In April 2007, Kennedy had her own column in Nylon Magazine, where she claimed to focusing on a documentary about exploring the depths of rising pop culture icons. In the fall of 2007, Kennedy was named the face of Urban Decay. In September 2007, appeared on the cover of Jalouse Magazine, shot by French photographer, and video director Jean-Baptiste Mondino.

In May 2008, she starred in an ad campaign for Procter & Gamble's "Sebastian" line of hair products. From May 3-August 31, 2008, photographs of Kennedy were on display in The Andy Warhol Museum. Deemed an 'Uberstar' and hand-picked by sculptor/visual artist Glenn Kaino a group of models were meant represent his 21st Century take on Andy Warhol's Superstars.
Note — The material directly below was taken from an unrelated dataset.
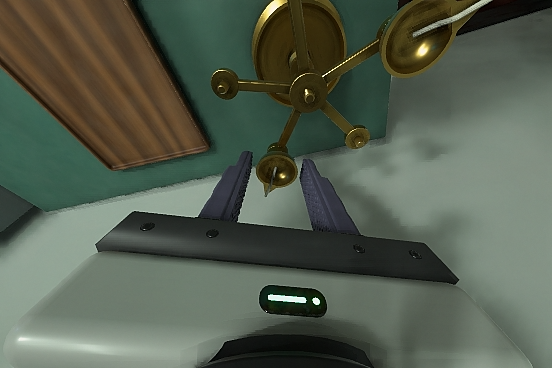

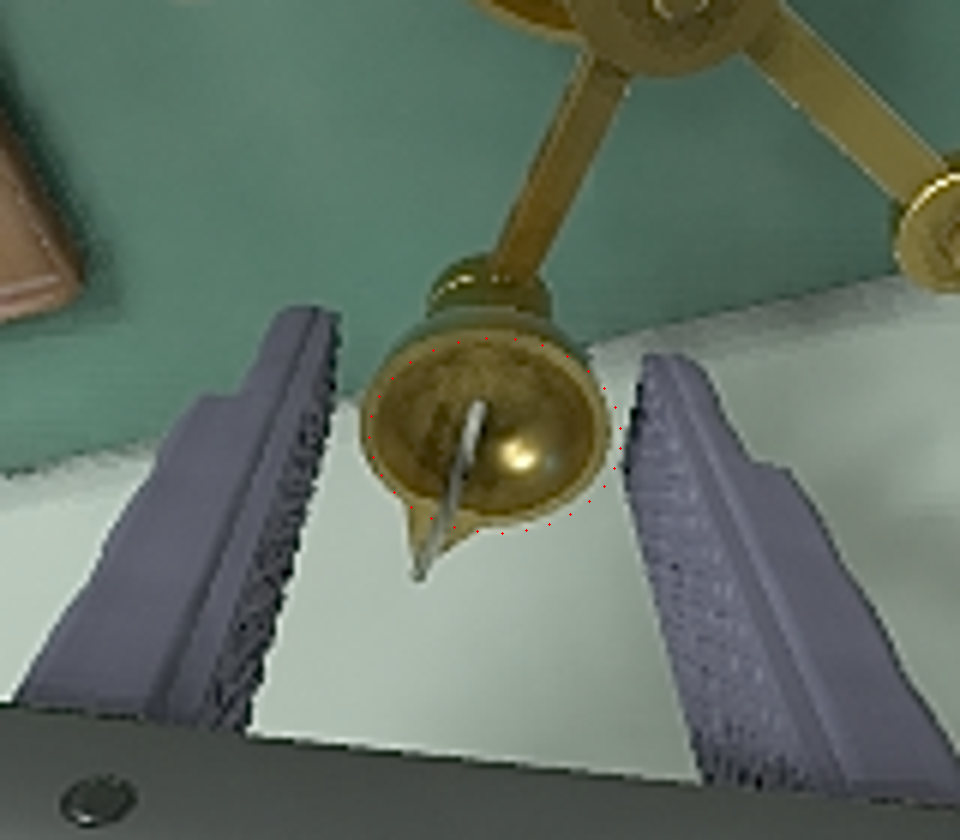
For the exhibit, Kaino took portraits of his "Uberstars" using a Polaroid Big Shot camera, the type of instant camera Warhol used for his infamous series. Kennedy and Hunter both appeared in the first episode of 90210.

In 2023, the New York magazine revealed a collection of It girl covers of women who influenced New York's social scene, with Kennedy representing the 2000s.

==Personal life==
Kennedy has struggled with clinical depression since the fourth grade. Kennedy has a fraternal twin sister named Chris.